3. As far as the inquirer has been able to ascertain, the client died intestate and with little if any assets. The inquirer retained an investigator in an effort to locate the client. This effort resulted in the discovery of a companion who confirmed both the client’s death and the client’s lack of meaningful assets. Neither the late client’s companion nor the lawyer’s investigator have been able to produce a death certificate, which the inquirer sought as a prerequisite for a possible petition to the Surrogate’s Court. To the best of the inquirer’s knowledge, no probate or like proceedings have been started to dispose of the deceased client’s assets.
4. The inquirer holds a power of attorney authorizing the lawyer “to execute documents necessary for the prosecution of the [client’s] legal affairs,” including such documents as “pleadings,” “releases,” and “settlement drafts,” but this authorization requires that the client be notified “in advance of each such document that is being executed on [the client’s] behalf and consent orally to the execution of said documents.”
5. The inquirer’s contingency-fee agreement with the client entitles the inquirer to a third of the client’s recovery after deduction of expenses. Had the client survived and accepted the offer, this agreement would entitle the client to at least half the tendered settlement amount. The inquirer wishes to abandon the matter based on the client’s death.
QUESTION:
6. May a lawyer cease to pursue a client’s matter, which was never the subject of a judicial proceeding, when the client dies before conclusion of the matter?
OPINION:
7. Our answer is yes. The N.Y. Rules of Professional Conduct (“Rules”) say that whether an attorney-client relationship exists is a question of law not ethics. Rules, Preamble ¶ [9]. Nevertheless, we have said that “the death of the client terminates the attorney-client relationship.” N.Y. State 1211 ¶ 4 (2020) (citing cases). “As a consequence, ‘[t]he lawyer . . . may not take any further steps in connection with the matter unless and until [the lawyer] is authorized to do so by the deceased’s duly qualified personal representative.’” Id. (quoting ABA 95-397). “A client’s death terminates a lawyer’s actual authority,” and any “rights of the deceased client pass to other persons – executors, for example, who can, if they wish, revive the representation.” Restatement (Third) of the Law Governing Lawyers § 31 cmt. e (2000).
8. Rule 1.2(a) allocates to the client the sole decision on whether to settle a matter. Without a client, the inquiring lawyer has no right to accept the proposed settlement offer, no matter whether the counterparty is prepared to proceed. Here, the inquirer’s power of attorney only reinforces this conclusion, because, while interpretation of such documents are issues of law not ethics, the document unambiguously invests the client with the power to decide whether to settle.

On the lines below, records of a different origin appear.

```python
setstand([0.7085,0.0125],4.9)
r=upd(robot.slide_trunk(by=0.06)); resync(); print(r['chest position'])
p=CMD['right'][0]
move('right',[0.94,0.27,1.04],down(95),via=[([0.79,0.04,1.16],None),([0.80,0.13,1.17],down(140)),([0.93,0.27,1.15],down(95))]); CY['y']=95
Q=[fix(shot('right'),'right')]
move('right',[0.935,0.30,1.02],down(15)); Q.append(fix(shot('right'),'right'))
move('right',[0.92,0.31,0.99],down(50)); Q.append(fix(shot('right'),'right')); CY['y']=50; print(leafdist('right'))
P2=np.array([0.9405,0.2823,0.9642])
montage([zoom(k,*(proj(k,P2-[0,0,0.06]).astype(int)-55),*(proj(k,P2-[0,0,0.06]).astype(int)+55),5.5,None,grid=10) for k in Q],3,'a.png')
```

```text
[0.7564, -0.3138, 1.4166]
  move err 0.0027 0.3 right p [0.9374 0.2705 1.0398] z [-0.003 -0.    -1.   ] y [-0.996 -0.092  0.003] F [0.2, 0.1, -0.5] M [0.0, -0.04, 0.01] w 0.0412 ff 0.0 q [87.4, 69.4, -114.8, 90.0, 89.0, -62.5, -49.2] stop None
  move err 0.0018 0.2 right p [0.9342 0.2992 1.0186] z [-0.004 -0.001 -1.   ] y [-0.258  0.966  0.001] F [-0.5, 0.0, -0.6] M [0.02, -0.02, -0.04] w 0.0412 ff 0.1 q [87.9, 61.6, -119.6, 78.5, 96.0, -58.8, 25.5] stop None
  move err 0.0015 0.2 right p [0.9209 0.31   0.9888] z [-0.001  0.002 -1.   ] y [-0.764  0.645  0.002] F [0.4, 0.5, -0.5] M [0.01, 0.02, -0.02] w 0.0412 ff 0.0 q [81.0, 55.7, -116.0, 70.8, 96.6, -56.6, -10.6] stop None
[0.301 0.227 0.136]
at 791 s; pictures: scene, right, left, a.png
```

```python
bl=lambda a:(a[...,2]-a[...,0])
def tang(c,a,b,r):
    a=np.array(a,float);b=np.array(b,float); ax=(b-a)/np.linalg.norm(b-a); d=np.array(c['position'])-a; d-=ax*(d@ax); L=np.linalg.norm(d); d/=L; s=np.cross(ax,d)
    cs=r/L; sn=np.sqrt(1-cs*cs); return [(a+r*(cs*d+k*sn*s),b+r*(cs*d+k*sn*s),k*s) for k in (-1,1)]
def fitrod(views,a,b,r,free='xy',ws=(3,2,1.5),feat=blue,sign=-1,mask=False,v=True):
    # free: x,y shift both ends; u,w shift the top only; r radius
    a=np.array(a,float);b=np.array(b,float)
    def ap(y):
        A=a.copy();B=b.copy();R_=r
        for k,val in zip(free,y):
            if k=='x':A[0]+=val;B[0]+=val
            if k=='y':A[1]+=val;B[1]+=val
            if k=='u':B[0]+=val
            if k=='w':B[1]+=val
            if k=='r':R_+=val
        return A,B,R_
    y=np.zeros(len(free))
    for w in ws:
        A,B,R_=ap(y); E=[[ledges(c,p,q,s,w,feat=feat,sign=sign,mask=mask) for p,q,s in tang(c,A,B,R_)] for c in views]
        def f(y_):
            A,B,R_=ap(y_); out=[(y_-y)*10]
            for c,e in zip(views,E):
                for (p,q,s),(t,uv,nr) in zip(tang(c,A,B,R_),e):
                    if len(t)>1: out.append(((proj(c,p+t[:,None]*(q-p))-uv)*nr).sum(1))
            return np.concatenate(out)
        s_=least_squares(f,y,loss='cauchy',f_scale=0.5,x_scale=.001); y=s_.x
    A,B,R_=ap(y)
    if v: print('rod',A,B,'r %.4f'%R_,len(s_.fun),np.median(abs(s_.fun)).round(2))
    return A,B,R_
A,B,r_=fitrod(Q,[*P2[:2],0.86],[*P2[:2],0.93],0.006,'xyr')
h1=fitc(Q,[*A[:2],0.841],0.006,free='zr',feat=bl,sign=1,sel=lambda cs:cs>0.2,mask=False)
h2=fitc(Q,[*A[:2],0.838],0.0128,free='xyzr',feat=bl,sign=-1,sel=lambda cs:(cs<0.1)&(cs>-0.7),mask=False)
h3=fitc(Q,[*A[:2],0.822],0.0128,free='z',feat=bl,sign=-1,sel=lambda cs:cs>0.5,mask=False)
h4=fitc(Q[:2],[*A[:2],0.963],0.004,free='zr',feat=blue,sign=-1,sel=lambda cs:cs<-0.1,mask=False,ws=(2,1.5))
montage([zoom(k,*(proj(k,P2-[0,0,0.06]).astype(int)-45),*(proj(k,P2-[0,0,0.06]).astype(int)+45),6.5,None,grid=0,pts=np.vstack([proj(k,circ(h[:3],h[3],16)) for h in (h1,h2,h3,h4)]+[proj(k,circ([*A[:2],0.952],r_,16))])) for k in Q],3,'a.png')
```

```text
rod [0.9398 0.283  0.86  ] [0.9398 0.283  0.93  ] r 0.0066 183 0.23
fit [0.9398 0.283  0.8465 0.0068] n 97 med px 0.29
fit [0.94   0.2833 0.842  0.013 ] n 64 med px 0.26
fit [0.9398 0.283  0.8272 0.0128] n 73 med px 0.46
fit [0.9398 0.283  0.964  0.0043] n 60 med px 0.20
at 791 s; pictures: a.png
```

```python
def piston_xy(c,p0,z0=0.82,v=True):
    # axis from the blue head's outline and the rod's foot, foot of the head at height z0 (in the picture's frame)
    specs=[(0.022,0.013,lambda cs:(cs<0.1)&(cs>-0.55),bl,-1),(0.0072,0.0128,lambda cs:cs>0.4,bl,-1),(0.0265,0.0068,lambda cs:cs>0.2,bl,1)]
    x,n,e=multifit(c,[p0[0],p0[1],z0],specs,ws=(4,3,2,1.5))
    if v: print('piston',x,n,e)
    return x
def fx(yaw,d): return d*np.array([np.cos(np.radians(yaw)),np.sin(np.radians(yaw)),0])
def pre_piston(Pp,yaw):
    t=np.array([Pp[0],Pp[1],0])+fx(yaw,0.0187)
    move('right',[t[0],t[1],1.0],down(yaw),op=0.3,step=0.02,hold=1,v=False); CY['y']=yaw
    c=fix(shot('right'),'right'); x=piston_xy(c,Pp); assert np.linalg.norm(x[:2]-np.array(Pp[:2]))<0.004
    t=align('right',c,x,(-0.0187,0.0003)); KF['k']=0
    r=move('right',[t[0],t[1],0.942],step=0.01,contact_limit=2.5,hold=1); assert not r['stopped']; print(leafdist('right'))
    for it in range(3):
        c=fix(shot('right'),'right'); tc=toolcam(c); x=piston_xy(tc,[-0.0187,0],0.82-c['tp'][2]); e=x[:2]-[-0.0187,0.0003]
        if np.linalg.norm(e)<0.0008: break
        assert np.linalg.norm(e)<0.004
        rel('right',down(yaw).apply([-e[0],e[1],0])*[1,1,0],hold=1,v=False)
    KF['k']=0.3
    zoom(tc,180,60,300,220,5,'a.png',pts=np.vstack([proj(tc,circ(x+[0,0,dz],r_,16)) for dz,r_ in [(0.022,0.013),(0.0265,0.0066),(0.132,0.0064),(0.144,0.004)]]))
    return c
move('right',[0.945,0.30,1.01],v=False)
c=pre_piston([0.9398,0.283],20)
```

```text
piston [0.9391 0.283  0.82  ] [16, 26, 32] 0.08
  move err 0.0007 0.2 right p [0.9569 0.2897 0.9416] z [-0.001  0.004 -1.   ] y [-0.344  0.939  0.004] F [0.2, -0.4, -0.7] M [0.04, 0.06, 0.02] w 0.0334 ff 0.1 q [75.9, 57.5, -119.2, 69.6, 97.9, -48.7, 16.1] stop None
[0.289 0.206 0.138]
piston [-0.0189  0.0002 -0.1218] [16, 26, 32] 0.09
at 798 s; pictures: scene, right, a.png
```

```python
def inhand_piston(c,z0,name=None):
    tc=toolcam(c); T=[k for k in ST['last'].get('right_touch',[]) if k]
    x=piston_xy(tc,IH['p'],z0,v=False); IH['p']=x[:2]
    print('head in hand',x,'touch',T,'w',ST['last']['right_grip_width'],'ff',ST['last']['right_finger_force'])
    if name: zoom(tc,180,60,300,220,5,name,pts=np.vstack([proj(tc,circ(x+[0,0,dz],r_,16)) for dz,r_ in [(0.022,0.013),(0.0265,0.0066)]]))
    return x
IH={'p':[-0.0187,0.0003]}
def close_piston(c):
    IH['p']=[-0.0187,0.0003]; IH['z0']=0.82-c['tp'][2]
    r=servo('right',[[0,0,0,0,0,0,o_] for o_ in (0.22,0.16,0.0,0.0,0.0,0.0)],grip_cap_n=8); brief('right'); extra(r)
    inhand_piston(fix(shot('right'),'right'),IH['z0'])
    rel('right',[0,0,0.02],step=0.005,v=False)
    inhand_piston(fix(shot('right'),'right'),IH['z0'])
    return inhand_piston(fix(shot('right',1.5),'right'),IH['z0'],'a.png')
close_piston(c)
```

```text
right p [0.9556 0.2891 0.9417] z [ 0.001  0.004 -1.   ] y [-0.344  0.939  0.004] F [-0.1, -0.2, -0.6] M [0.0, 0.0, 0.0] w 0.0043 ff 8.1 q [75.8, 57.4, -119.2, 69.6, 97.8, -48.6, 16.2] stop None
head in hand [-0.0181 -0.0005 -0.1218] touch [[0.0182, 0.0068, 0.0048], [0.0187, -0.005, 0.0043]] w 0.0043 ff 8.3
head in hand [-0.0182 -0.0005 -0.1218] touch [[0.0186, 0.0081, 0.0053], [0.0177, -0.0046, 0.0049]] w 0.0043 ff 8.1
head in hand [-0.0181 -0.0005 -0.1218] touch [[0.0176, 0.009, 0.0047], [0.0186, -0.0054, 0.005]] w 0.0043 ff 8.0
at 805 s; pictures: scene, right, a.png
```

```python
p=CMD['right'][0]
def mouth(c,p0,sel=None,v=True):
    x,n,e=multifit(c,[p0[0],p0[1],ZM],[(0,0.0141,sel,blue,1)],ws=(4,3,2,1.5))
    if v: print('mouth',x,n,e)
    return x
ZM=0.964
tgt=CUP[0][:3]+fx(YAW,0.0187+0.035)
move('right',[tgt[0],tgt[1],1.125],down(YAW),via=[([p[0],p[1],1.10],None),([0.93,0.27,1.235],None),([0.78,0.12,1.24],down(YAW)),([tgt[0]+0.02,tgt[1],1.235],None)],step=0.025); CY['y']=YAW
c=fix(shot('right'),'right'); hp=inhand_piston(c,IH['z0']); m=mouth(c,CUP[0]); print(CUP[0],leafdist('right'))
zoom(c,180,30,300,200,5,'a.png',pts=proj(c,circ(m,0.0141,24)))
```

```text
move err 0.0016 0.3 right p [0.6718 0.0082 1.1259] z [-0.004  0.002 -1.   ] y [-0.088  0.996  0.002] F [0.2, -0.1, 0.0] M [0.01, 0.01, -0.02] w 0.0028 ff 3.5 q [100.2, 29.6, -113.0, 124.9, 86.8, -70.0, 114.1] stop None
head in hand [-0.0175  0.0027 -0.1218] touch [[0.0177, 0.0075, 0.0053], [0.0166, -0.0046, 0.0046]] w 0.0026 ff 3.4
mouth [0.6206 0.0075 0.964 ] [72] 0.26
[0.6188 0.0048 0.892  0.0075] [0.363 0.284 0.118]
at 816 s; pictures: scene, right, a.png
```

Accordingly, in our judgment, the lawyer has no right to effect the settlement, and as a result is not only free but also ethically obligated to forbear from further steps to obtain the settlement proceeds in the absence of a duly qualified personal representative of the client to instruct the lawyer otherwise.
9. A lawyer in the inquirer’s position may, but need not, attempt, as the inquirer did, to identify a personal representative to act on the deceased client’s behalf in furtherance of judicial proceedings in an appropriate court to effect the proposed settlement. We note the absence of any pending court proceedings – that the personal injury matter never matured into an action – only to make clear that the lawyer here required no judicial permission to terminate the attorney-client relationship because there was no tribunal involved. Rule 1.16(d) prohibits a lawyer from withdrawing without tribunal permission where required by a tribunal’s rules.
CONCLUSION:
10. When a client dies before conclusion of the matter, the lawyer has no right to proceed with the matter and may not accept a settlement offer, made after the client died and without the deceased client’s approval, absent the separate endorsement of the decedent’s duly qualified personal representative.